Ahora nos hemos desplazado a nuestra casa de la ciudad, una construcción italianizante de granito finlandés, construida por mi abuelo alrededor de 1885, con frescos florales encima del tercer piso (el último) y un mirador en el segundo, situada en el número 47 de la calle Morskaya (actualmente calle Hertzen) de San Petersburgo (actualmente Leningrado). Los niños ocupábamos el tercer piso. En 1908, año elegido aquí, seguía compartiendo con mi hermano el cuarto de los niños. El baño asignado a Mademoiselleestaba al final de un pasillo en forma de Z, a unos veinte latidos de distancia de mi cama, y entre el temor de su prematuro regreso del baño a su iluminada habitación contigua a la nuestra, y la envidia que sentía al oír los regulares silbidos de la respiración que mi hermano emitía desde el otro lado del biombo japonés que nos separaba, jamás pude sacarle provecho, durmiéndome, al rato adicional en el que un resquicio de luz en la oscuridad seguía dando testimonio de una motita de mí mismo en medio de la nada. Finalmente empezaban a acercarse aquellos pasos inexorables, avanzando trabajosamente por el pasillo y haciendo que algún frágil objeto de cristal, que había estado compartiendo secretamente conmigo la vigilia, vibrara desesperanzado en un estante.
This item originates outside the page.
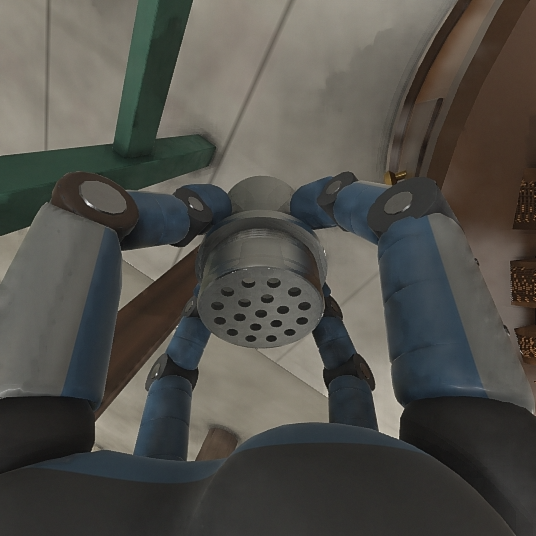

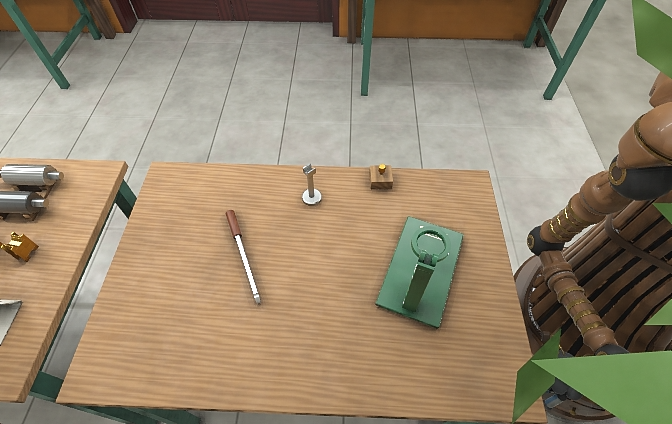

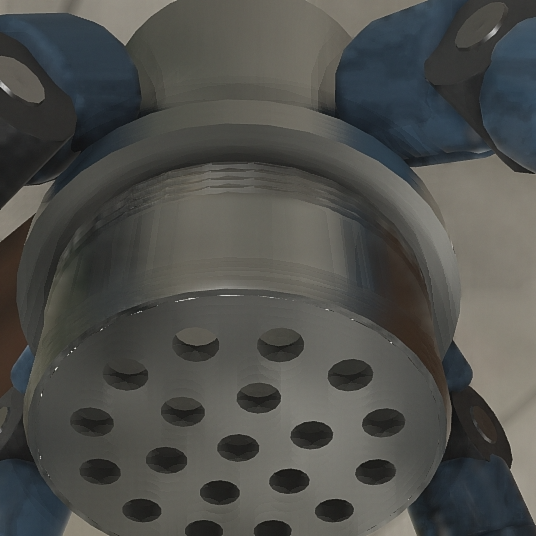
Ahora ya ha entrado en su habitación. Un rápido intercambio de valores luminosos me dice que la vela de su mesilla de noche ha sustituido al grupo de bombillas del techo, las cuales, tras haber recorrido con un par de secos chasquidos dos pasos adicionales de luminosidad, primero natural y luego sobrenatural, se apagan del todo. Mi línea de luz sigue ahí, pero ahora es vieja y macilenta, y se estremece cada vez que Mademoiselle hace crujir su cama al moverse. Porque sigo oyéndola. Ahora es un crujido metálico que dice «Suchard»; luego el trk-trk-trk de un cuchillo de postre abriendo las páginas de La Revue des Deux Mondes. Ha comenzado una fase decadente: ahora lee a Bourget. Ni una sola palabra del testamento de ese escritor le sobrevivirá. El fin está cerca. Siento una intensa angustia mientras intento engatusar al sueño, mientras abro cada pocos segundos los ojos a fin de comprobar que el deslucido brillo sigue ahí, mientras imagino el paraíso, que para mí es un lugar en donde un vecino insomne lee un libro inacabable a la luz de una vela eterna.
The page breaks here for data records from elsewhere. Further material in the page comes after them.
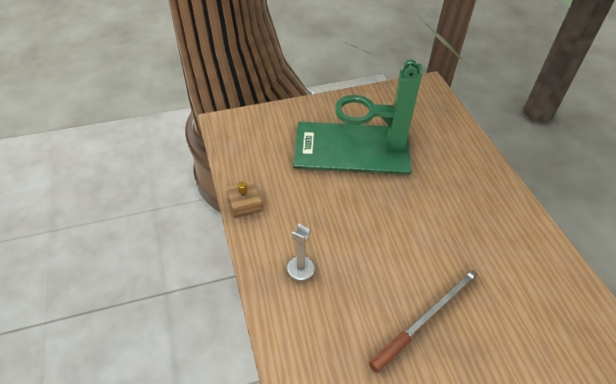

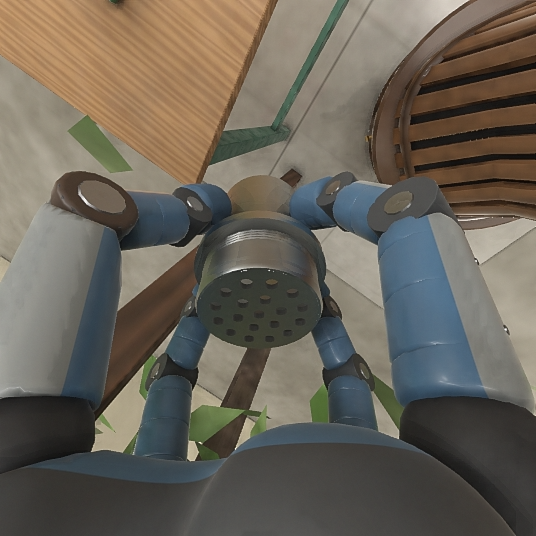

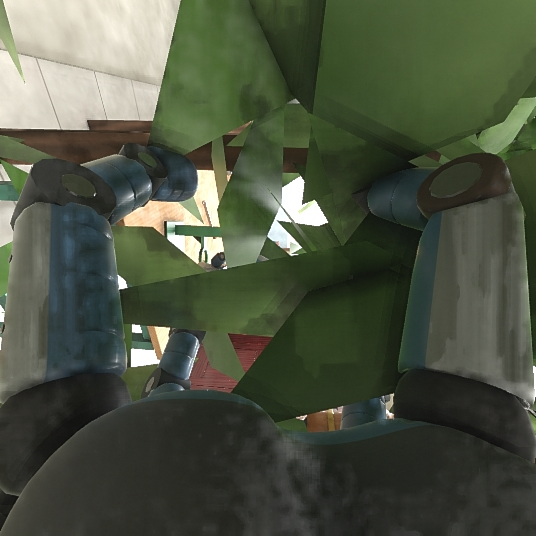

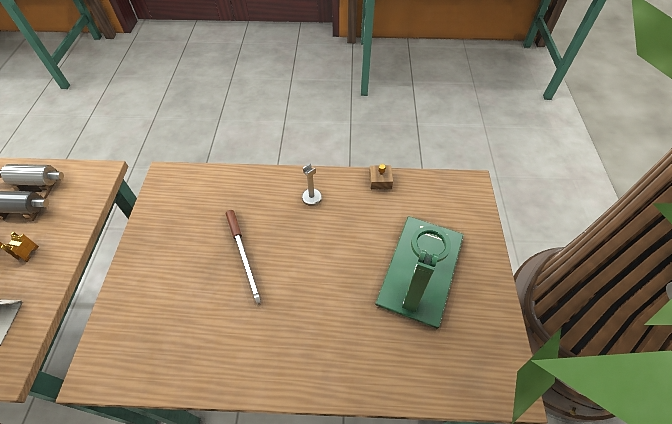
Ocurre lo inevitable: la caja de los quevedos se cierra con un chasquido, la revista golpea el mármol de la mesilla de noche, y los fruncidos labios de Mademoiselle emiten una ráfaga; fracasa el primer intento, la llama queda grogui pero se retuerce y finta; luego llega la segunda arremetida, y la luz cede. En esa negrura total me desoriento, mi cama parece ir lentamente a la deriva, el pánico me fuerza a sentarme y mirar; hasta que mis ojos, adaptados a la oscuridad, disciernen, por entre flotadores entópticos, ciertos contornos imprecisos pero valiosos que vagan en una amnesia sin rumbo hasta que, gracias a un vago recuerdo, adquieren la solidez de los borrosos pliegues de las cortinas de la ventana, al otro lado de la cual las farolas de la calle conservan una vida remota.